We don’t pretend to be a full-service modern boxing gym, since that market is being well served by others who are more qualified. We practice old-school, bare-knuckle pugilism, largely as a conditioning exercise. I.e. we don’t hit each other–not yet, anyway!

Savate

This is the French art of kick-boxing, which flourished in many forms, some more practical than others. We are learning on a relatively practical, bare-bones version advocated by Jean-Joseph Renaud in his treatise Defense dans la Rue. It involves mixing pugilistic moves with quick kicks, low to the ground, non-flashy.

Jiujitsu

This Japanese martial art enjoyed a huge vogue in London around the turn of the Twentieth Century, thanks largely to the prosetylizing efforts of E.W. Barton-Wright. Since it can be taught better by others, and since it really requires a mat (which we don’t have) we are keeping it on our “to do” list without attempting to pursue it in a serious way.

Hoplology

This is a term for the art and science of weapons. Our Victorian forebears favored several:

Walking stick/Cane/Umbrella

Proper ladies and gentlemen did not as a rule venture out of doors without carrying a walking stick, a cane, or an umbrella. Various nationalities developed schools of self-defense around these common objects. The best-known of these was La Canne, promulgated by Pierre Vigny. Today La Canne can be taught in various forms, some more recreational, others more practical. We favor the more practical style.

Grand Bâton

A larger, heavier walking stick generally used with two hands. As explained by Dr. Ken Mondschein in The Art of the Two-Handed Sword, the older martial art of the giant sword called the spadone or montante evolved over time into the 19th Century techniques of the grand bâton, and so by practicing this weapon we are preserving a link to the fighting arts of the middle ages.

Quarterstaff

A much longer (8 or more foot) pole used in military training, and popular among Victorians who saw it as a link to their (somewhat romanticized) past. Again, it’s on our “to do” list.

Single stick

A wooden implement used as a training stand-in for heavy one-handed weapons such as the cavalry saber.

Cutlass

A short, curved, single-edged sword. When studying this curriculum we mostly use a blunt wooden implement called a dusack, though some pretty good plastic wasters are now becoming available.

Cavalry saber

A longer, curved, single-edged sword, much heavier than the sabers currently used in sport fencing, and requiring entirely different techniques. An important sidearm for Victorian military men who found themselves on the fringes of empire fighting with locals who didn’t want them around. The subject of treatises by Sir Richard Francis Burton and Captain Alfred Hutton, the latter of whom used it as the basis of a revival of George Silver’s Elizabethan school of backsword fencing.

Bullwhip

For years we have been hosting occasional seminars on bullwhip cracking.

How this all relates to practice structure

The above is a highly ambitious list of disciplines and techniques. Anyone with understanding of the martial arts will perceive that this group is designed to be broad, rather than deep. Some of the arts listed we are actively practicing right now, others we are only beginning to explore, and others are on the “to do” list for future study.

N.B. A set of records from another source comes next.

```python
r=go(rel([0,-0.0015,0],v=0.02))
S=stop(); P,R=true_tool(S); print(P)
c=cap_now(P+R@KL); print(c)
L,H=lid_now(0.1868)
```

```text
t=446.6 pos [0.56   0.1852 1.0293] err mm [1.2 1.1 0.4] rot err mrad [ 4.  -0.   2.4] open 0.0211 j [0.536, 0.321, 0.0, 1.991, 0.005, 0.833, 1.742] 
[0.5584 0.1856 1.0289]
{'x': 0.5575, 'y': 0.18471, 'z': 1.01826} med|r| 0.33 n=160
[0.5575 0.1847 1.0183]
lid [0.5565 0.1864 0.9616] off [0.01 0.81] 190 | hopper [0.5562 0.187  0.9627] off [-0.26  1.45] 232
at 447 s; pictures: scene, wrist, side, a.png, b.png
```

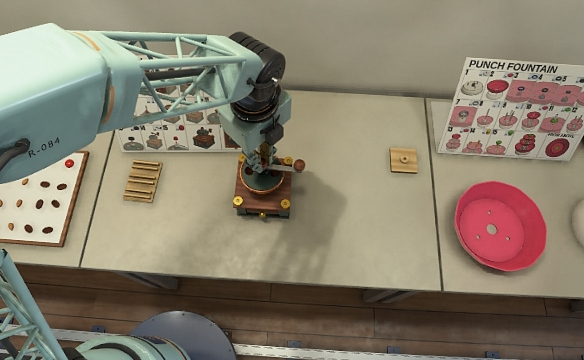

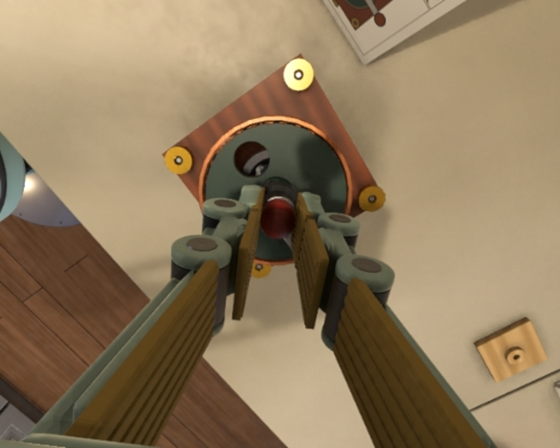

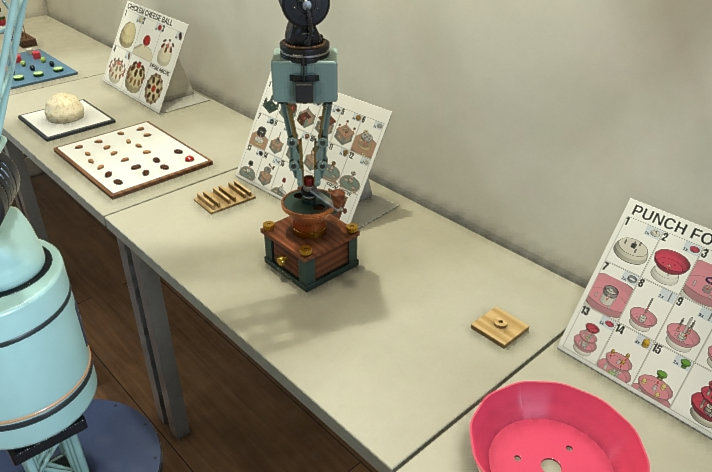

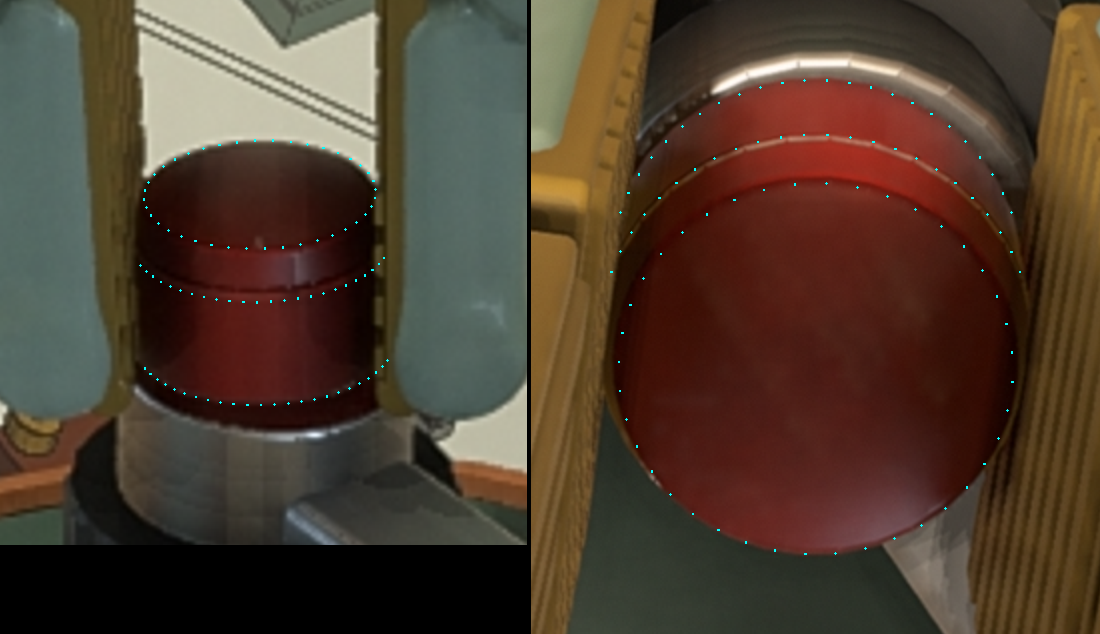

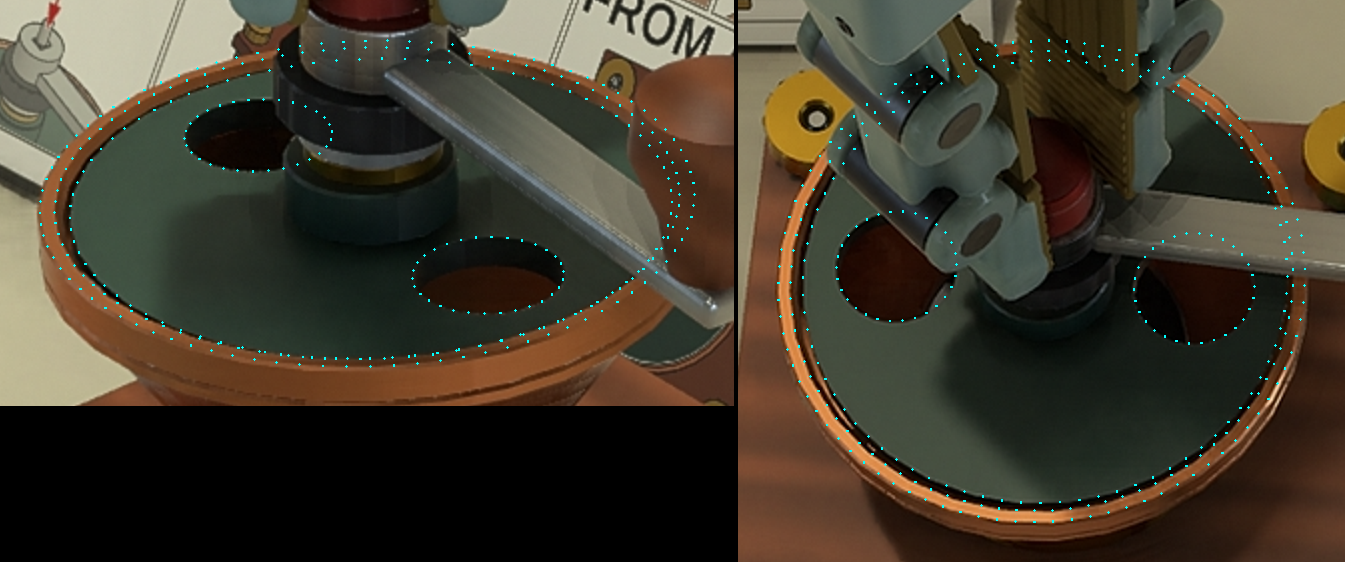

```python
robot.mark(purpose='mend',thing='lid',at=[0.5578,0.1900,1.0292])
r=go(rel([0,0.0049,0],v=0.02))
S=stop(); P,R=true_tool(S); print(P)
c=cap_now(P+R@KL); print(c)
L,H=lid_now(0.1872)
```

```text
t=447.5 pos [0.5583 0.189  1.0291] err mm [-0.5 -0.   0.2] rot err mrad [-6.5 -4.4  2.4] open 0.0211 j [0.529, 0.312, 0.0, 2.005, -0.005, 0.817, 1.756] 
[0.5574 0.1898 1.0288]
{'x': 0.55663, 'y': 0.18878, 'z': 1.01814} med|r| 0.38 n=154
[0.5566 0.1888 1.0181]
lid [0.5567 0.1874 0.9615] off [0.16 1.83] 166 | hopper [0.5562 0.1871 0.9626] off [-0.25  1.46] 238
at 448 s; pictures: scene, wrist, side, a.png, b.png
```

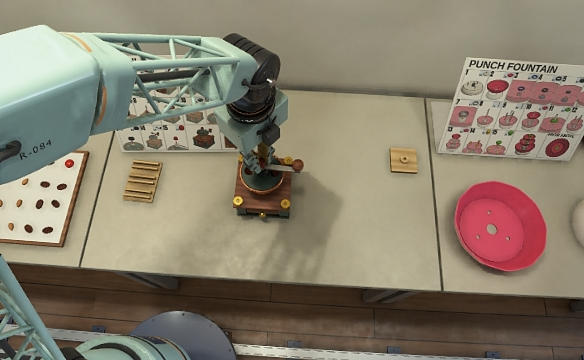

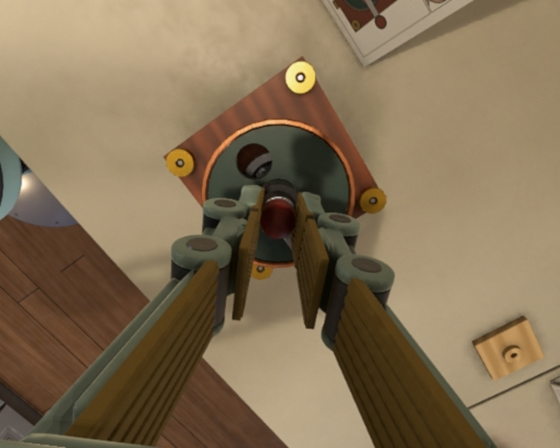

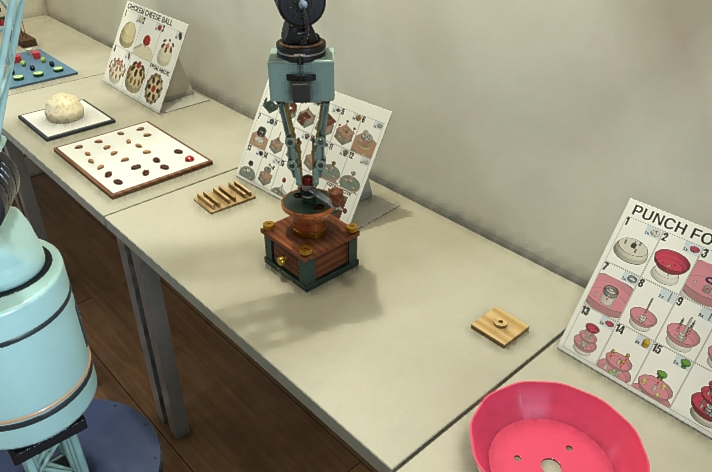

In any case, our general approach is to spend about half of each meeting doing pure physical culture work (Indian clubs, etc.) and the other half working on a specific martial art system, where we will spend several consecutive meetings focusing on one system (let us say, La Canne) before moving on to a “unit” on some other system (let us say single stick). The objective is to develop healthy and well-rounded participants.